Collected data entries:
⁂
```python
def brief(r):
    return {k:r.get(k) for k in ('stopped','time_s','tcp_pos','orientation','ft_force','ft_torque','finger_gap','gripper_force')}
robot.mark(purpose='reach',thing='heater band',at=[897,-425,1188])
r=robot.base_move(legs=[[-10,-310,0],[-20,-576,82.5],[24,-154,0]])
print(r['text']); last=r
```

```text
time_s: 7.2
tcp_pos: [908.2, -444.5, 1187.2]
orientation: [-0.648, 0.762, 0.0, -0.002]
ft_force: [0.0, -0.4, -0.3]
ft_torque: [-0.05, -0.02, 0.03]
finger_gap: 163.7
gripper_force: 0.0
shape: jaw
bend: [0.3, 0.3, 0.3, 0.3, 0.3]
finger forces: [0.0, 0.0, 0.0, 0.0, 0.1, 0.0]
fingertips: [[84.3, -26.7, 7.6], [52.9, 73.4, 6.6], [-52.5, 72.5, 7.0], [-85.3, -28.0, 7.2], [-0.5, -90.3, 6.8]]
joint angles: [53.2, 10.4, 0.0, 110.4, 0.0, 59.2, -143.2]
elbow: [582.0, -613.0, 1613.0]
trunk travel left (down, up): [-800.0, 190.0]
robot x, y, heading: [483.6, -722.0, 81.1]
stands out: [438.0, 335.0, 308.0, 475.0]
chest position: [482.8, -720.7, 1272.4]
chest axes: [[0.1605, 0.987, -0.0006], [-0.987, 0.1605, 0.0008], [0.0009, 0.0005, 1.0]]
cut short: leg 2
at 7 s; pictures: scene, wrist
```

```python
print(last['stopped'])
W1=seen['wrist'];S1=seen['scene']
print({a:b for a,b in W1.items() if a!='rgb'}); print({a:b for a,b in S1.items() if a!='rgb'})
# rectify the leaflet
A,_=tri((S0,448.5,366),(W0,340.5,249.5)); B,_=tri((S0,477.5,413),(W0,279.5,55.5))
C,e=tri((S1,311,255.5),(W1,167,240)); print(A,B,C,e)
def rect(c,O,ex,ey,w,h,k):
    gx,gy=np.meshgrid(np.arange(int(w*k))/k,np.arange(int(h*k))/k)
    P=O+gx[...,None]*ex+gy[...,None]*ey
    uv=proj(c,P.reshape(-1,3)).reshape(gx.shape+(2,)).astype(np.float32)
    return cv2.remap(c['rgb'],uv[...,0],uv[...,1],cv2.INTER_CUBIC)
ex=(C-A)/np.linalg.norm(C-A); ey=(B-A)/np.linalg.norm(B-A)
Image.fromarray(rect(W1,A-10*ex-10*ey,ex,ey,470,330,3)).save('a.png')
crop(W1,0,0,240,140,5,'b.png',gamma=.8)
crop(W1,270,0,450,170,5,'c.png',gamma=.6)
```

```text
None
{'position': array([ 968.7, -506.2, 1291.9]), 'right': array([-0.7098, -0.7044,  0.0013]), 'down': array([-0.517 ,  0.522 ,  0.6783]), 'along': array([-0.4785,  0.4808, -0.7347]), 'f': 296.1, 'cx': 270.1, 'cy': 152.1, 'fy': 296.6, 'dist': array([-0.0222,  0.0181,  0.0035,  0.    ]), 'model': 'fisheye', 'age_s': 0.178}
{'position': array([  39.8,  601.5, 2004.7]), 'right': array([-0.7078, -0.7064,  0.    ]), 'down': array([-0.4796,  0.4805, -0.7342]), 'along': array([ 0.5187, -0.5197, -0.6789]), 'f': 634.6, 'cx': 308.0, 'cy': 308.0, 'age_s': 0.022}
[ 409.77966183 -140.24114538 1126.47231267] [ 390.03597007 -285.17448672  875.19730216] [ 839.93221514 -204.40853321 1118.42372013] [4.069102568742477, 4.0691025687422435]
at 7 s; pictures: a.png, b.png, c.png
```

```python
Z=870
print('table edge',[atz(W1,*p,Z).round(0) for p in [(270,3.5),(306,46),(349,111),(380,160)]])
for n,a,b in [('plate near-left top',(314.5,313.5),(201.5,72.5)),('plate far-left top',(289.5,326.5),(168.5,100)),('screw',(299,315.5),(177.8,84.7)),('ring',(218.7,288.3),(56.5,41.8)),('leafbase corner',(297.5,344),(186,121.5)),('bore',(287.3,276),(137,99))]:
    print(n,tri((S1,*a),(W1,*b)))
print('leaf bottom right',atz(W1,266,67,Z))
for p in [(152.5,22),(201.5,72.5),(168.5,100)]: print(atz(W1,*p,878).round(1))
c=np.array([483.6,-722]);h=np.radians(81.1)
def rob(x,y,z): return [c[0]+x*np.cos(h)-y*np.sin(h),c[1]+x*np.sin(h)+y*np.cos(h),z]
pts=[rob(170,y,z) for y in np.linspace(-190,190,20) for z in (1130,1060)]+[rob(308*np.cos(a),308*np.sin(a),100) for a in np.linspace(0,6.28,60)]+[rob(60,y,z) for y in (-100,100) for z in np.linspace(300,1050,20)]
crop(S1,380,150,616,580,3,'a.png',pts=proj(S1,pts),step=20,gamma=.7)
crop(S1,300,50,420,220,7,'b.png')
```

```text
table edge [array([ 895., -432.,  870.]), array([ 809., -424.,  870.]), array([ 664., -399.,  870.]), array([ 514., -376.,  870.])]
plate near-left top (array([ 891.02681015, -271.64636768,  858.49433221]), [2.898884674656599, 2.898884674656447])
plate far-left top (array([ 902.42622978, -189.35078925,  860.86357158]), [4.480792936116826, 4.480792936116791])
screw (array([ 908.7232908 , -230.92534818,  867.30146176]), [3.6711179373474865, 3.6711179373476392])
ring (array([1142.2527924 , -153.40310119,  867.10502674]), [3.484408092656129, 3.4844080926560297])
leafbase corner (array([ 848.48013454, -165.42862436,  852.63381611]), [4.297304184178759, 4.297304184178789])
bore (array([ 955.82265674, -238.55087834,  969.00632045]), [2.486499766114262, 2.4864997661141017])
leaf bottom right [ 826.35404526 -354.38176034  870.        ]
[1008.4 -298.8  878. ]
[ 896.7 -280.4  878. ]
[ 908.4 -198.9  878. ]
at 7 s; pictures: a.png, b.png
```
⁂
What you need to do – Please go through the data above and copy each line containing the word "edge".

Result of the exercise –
print('table edge',[atz(W1,*p,Z).round(0) for p in [(270,3.5),(306,46),(349,111),(380,160)]])
table edge [array([ 895., -432.,  870.]), array([ 809., -424.,  870.]), array([ 664., -399.,  870.]), array([ 514., -376.,  870.])]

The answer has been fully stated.